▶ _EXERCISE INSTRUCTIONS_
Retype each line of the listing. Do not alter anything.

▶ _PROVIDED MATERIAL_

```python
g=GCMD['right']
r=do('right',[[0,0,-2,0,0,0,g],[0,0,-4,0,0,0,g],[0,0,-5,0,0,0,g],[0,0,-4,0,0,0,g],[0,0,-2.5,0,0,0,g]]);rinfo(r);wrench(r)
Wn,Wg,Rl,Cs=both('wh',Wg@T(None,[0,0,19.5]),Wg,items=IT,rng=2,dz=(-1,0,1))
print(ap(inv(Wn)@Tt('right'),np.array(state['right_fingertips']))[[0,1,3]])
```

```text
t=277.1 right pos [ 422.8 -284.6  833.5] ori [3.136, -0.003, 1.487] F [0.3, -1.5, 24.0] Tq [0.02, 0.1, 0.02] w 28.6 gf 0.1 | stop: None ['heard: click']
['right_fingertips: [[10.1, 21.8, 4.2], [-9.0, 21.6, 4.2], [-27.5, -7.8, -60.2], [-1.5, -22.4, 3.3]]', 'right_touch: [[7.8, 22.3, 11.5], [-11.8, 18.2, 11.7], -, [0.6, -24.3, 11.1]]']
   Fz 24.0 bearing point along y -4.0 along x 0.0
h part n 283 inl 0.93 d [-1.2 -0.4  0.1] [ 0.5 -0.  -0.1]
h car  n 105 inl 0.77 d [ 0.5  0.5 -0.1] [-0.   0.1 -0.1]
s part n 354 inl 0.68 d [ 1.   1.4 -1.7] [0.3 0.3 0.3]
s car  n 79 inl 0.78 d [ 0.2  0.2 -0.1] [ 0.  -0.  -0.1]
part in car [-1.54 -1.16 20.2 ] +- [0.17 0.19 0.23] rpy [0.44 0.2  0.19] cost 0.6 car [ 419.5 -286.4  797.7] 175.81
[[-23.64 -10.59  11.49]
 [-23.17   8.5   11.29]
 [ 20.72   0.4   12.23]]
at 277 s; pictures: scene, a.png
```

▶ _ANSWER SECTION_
```python
g=GCMD['right']
r=do('right',[[0,0,-2,0,0,0,g],[0,0,-4,0,0,0,g],[0,0,-5,0,0,0,g],[0,0,-4,0,0,0,g],[0,0,-2.5,0,0,0,g]]);rinfo(r);wrench(r)
Wn,Wg,Rl,Cs=both('wh',Wg@T(None,[0,0,19.5]),Wg,items=IT,rng=2,dz=(-1,0,1))
print(ap(inv(Wn)@Tt('right'),np.array(state['right_fingertips']))[[0,1,3]])
```

```text
t=277.1 right pos [ 422.8 -284.6  833.5] ori [3.136, -0.003, 1.487] F [0.3, -1.5, 24.0] Tq [0.02, 0.1, 0.02] w 28.6 gf 0.1 | stop: None ['heard: click']
['right_fingertips: [[10.1, 21.8, 4.2], [-9.0, 21.6, 4.2], [-27.5, -7.8, -60.2], [-1.5, -22.4, 3.3]]', 'right_touch: [[7.8, 22.3, 11.5], [-11.8, 18.2, 11.7], -, [0.6, -24.3, 11.1]]']
   Fz 24.0 bearing point along y -4.0 along x 0.0
h part n 283 inl 0.93 d [-1.2 -0.4  0.1] [ 0.5 -0.  -0.1]
h car  n 105 inl 0.77 d [ 0.5  0.5 -0.1] [-0.   0.1 -0.1]
s part n 354 inl 0.68 d [ 1.   1.4 -1.7] [0.3 0.3 0.3]
s car  n 79 inl 0.78 d [ 0.2  0.2 -0.1] [ 0.  -0.  -0.1]
part in car [-1.54 -1.16 20.2 ] +- [0.17 0.19 0.23] rpy [0.44 0.2  0.19] cost 0.6 car [ 419.5 -286.4  797.7] 175.81
[[-23.64 -10.59  11.49]
 [-23.17   8.5   11.29]
 [ 20.72   0.4   12.23]]
at 277 s; pictures: scene, a.png
```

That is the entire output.